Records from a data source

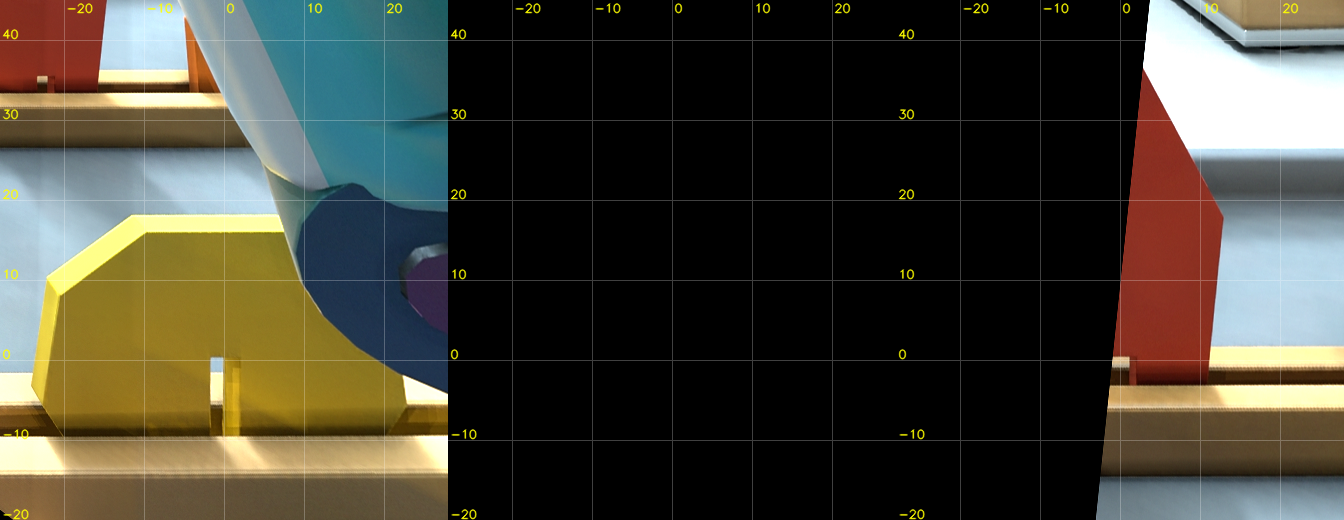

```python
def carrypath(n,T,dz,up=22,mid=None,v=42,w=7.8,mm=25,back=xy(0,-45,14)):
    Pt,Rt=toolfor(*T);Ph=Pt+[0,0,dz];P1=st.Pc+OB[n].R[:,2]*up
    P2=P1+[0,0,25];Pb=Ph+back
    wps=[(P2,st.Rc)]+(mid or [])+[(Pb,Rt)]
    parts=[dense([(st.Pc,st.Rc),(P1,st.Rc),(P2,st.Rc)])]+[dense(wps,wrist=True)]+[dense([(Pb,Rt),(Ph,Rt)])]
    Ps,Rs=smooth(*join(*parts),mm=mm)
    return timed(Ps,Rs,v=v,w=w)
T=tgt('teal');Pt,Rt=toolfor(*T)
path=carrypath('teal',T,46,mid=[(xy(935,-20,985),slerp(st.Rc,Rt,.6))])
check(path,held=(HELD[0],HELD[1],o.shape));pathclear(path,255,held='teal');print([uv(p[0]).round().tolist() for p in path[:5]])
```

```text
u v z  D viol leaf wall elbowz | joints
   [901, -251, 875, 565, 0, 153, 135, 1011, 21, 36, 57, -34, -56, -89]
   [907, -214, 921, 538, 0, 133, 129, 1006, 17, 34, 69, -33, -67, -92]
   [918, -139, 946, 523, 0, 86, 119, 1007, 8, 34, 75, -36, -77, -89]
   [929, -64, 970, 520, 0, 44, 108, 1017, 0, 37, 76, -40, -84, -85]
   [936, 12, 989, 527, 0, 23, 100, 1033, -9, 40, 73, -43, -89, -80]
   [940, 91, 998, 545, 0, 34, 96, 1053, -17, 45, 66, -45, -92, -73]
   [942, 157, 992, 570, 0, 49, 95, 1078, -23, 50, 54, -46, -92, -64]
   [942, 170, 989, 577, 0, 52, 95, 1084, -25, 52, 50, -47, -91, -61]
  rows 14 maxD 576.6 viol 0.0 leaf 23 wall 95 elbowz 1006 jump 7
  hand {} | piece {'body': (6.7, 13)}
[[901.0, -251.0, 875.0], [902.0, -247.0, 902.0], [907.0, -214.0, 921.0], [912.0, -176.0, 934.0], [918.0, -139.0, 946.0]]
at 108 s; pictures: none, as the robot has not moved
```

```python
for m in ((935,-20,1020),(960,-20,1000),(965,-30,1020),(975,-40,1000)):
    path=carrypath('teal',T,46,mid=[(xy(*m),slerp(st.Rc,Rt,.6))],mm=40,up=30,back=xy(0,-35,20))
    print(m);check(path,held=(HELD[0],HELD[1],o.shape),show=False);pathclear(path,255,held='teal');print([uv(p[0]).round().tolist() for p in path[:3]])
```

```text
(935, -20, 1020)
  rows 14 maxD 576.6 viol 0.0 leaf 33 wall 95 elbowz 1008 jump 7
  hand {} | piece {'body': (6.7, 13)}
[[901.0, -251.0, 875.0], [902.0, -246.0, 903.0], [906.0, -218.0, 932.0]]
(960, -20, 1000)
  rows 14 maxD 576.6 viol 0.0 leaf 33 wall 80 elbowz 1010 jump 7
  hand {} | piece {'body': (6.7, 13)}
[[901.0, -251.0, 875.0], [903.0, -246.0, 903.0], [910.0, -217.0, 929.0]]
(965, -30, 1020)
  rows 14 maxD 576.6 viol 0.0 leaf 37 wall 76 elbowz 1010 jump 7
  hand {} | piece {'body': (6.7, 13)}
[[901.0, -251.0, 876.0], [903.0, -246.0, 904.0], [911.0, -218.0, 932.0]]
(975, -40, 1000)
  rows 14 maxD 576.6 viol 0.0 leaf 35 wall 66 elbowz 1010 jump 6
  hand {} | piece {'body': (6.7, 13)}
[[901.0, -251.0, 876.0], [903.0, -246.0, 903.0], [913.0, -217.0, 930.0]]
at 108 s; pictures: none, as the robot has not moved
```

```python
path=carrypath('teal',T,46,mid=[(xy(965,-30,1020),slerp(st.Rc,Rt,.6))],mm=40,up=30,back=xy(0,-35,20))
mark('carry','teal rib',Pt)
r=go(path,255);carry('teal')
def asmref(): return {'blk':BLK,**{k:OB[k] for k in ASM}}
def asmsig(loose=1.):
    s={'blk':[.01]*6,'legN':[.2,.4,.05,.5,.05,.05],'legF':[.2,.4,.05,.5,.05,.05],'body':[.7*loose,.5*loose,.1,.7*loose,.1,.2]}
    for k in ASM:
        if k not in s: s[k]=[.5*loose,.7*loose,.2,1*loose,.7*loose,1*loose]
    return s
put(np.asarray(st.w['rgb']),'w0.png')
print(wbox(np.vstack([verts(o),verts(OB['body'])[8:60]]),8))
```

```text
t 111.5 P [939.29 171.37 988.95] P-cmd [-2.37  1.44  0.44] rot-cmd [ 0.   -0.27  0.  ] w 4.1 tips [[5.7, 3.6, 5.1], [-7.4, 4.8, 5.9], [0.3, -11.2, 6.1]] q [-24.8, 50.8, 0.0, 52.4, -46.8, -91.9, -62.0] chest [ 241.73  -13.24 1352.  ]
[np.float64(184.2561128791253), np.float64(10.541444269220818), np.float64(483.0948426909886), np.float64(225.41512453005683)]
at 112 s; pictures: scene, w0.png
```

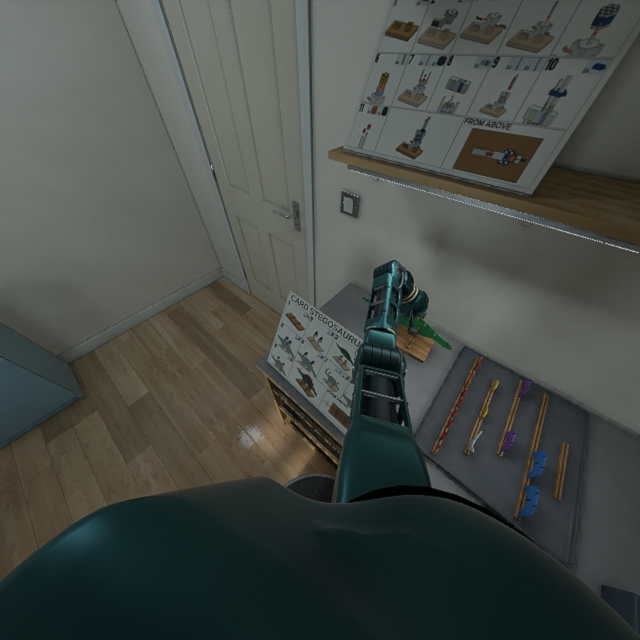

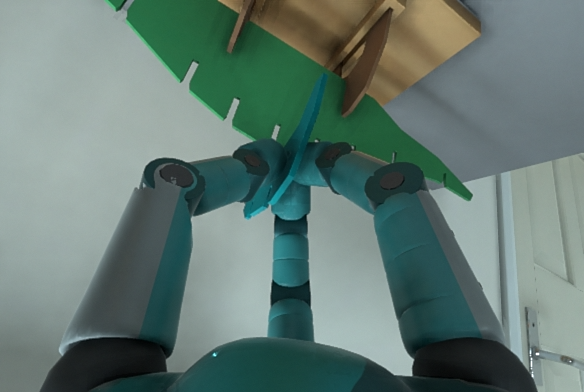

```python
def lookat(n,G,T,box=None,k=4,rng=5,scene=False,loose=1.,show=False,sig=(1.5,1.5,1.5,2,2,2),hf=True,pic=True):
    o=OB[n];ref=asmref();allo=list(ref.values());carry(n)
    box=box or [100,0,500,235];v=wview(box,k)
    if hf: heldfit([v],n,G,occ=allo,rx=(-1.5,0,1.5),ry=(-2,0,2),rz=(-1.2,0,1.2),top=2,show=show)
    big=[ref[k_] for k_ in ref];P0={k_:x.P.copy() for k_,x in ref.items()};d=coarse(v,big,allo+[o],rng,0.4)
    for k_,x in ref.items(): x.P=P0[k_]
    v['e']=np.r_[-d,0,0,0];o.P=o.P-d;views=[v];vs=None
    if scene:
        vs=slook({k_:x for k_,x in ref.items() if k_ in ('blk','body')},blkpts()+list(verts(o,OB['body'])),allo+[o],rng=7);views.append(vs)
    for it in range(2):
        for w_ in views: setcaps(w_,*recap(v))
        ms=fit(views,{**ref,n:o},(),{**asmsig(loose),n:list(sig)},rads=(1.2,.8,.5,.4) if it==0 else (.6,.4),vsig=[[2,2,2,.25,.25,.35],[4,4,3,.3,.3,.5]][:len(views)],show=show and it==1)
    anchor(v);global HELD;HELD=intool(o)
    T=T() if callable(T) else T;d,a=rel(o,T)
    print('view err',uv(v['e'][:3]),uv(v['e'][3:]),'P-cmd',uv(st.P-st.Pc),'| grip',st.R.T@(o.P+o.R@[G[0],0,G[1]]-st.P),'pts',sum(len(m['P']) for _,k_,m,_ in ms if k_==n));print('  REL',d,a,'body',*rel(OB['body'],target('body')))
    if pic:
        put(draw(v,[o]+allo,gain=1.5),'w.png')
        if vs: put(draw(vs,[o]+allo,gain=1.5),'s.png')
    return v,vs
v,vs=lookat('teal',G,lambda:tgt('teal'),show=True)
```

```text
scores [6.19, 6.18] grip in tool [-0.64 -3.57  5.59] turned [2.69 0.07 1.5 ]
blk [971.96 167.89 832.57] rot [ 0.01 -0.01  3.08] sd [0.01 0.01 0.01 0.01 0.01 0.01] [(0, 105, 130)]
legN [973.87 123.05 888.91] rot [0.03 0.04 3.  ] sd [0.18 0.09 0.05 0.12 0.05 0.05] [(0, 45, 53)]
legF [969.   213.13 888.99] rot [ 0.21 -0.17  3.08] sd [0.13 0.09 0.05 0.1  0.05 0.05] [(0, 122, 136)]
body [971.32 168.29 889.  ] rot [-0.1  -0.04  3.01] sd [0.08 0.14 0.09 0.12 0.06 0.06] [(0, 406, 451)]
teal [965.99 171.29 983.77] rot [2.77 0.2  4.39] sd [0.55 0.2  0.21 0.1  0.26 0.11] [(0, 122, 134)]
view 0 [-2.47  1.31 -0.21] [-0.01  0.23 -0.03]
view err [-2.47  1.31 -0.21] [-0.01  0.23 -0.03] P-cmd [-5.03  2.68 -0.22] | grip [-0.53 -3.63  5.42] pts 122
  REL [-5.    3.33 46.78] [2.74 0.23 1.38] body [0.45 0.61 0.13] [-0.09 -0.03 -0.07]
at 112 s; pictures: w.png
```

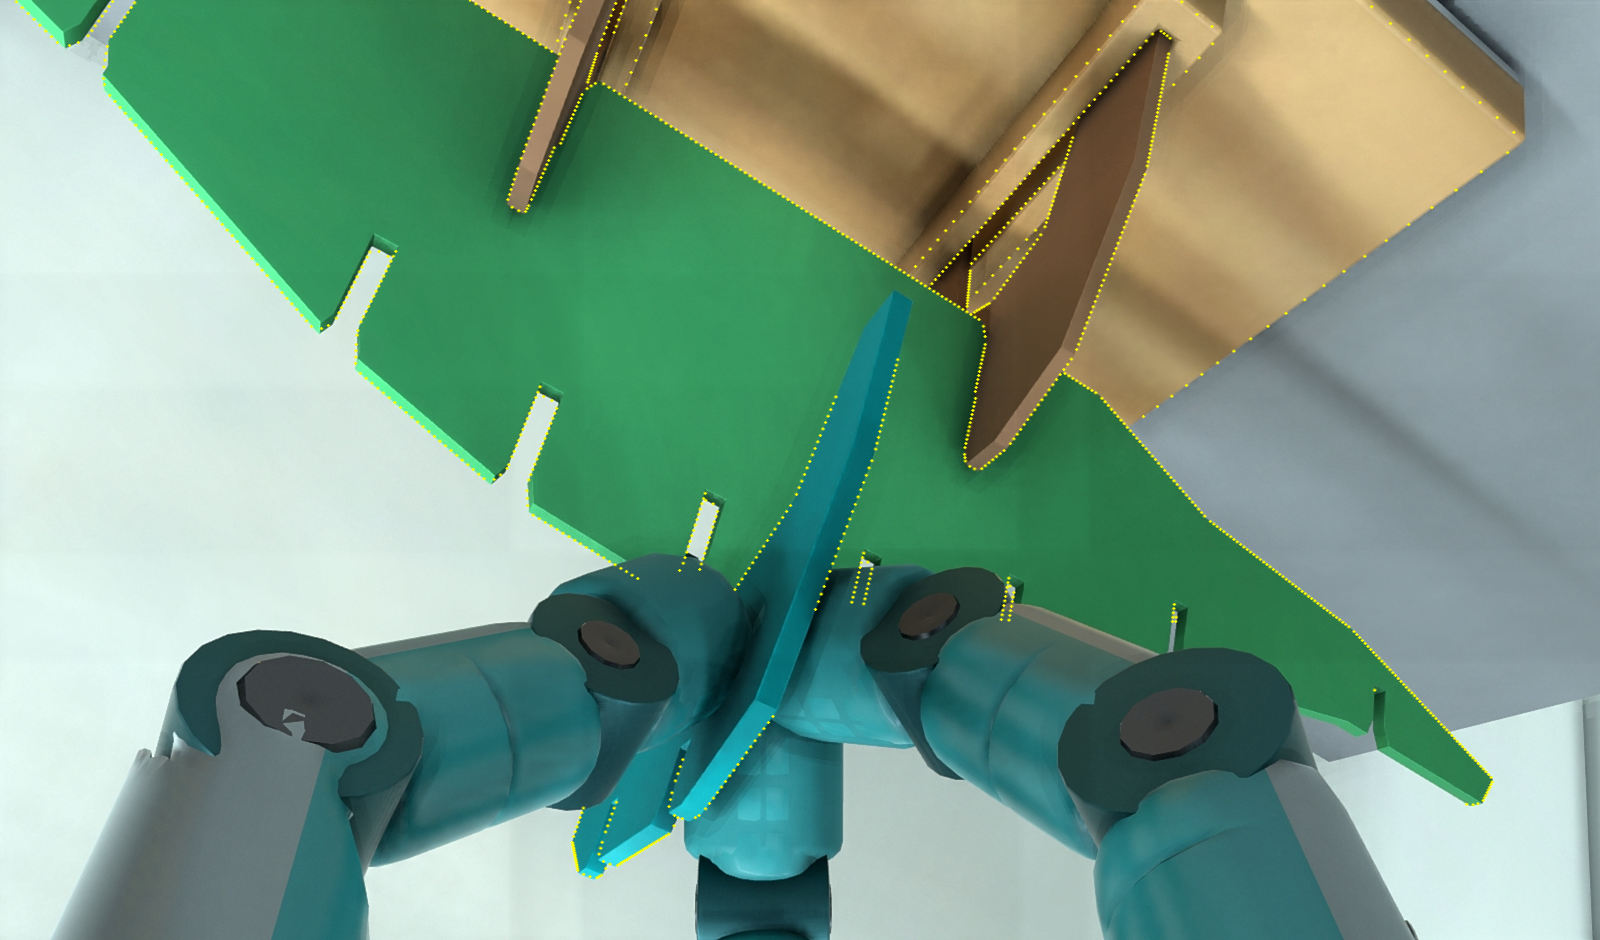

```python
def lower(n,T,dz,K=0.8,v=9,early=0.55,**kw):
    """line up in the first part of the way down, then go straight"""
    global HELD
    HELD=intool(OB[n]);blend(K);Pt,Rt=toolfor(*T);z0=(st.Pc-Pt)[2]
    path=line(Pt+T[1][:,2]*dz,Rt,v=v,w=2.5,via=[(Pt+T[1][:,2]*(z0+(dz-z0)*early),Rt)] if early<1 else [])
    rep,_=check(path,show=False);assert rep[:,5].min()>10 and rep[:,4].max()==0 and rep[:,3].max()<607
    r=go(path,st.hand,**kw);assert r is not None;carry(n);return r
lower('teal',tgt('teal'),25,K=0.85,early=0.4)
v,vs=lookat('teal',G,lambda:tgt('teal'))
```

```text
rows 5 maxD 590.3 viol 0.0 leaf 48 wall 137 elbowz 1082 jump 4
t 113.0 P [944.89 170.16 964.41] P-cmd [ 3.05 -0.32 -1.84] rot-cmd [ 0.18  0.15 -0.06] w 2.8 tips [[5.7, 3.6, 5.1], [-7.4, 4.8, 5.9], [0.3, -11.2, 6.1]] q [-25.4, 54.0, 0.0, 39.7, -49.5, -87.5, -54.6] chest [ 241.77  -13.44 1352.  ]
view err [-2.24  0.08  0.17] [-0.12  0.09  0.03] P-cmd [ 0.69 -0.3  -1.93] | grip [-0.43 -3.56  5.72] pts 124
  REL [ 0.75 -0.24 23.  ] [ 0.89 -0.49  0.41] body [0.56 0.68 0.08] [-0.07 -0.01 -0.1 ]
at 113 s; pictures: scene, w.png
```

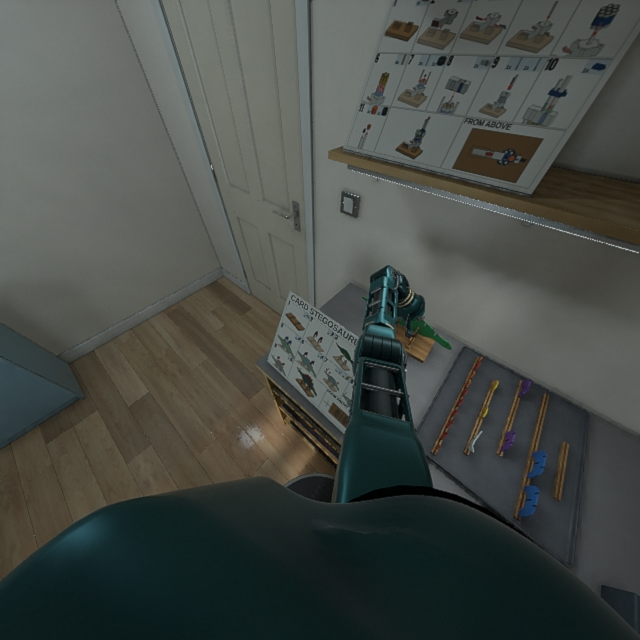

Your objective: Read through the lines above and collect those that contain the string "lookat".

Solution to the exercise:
def lookat(n,G,T,box=None,k=4,rng=5,scene=False,loose=1.,show=False,sig=(1.5,1.5,1.5,2,2,2),hf=True,pic=True):
v,vs=lookat('teal',G,lambda:tgt('teal'),show=True)
v,vs=lookat('teal',G,lambda:tgt('teal'))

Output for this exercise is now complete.